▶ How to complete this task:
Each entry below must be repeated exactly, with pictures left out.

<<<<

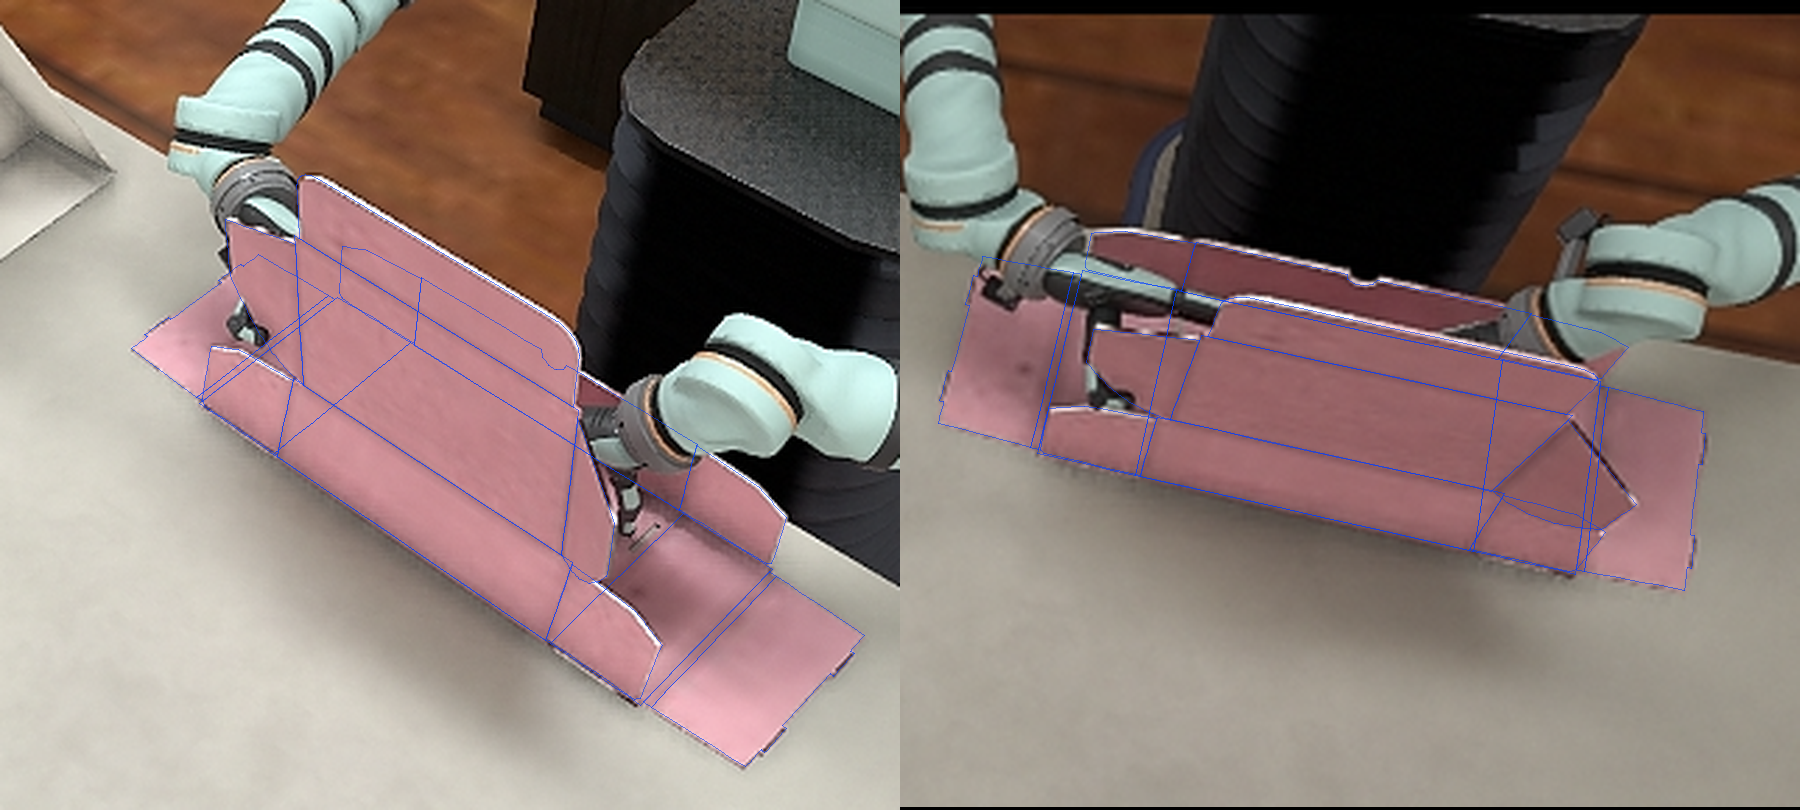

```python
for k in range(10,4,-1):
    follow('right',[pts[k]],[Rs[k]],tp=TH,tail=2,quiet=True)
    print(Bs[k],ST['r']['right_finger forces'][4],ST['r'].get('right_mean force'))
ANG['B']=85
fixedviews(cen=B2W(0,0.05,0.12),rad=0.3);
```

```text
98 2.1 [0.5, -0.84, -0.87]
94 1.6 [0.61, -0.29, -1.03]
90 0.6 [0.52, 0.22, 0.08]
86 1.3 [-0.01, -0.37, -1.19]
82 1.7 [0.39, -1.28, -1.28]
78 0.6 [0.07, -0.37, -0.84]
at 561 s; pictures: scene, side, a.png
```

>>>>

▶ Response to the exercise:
```python
for k in range(10,4,-1):
    follow('right',[pts[k]],[Rs[k]],tp=TH,tail=2,quiet=True)
    print(Bs[k],ST['r']['right_finger forces'][4],ST['r'].get('right_mean force'))
ANG['B']=85
fixedviews(cen=B2W(0,0.05,0.12),rad=0.3);
```

```text
98 2.1 [0.5, -0.84, -0.87]
94 1.6 [0.61, -0.29, -1.03]
90 0.6 [0.52, 0.22, 0.08]
86 1.3 [-0.01, -0.37, -1.19]
82 1.7 [0.39, -1.28, -1.28]
78 0.6 [0.07, -0.37, -0.84]
at 561 s; pictures: scene, side, a.png
```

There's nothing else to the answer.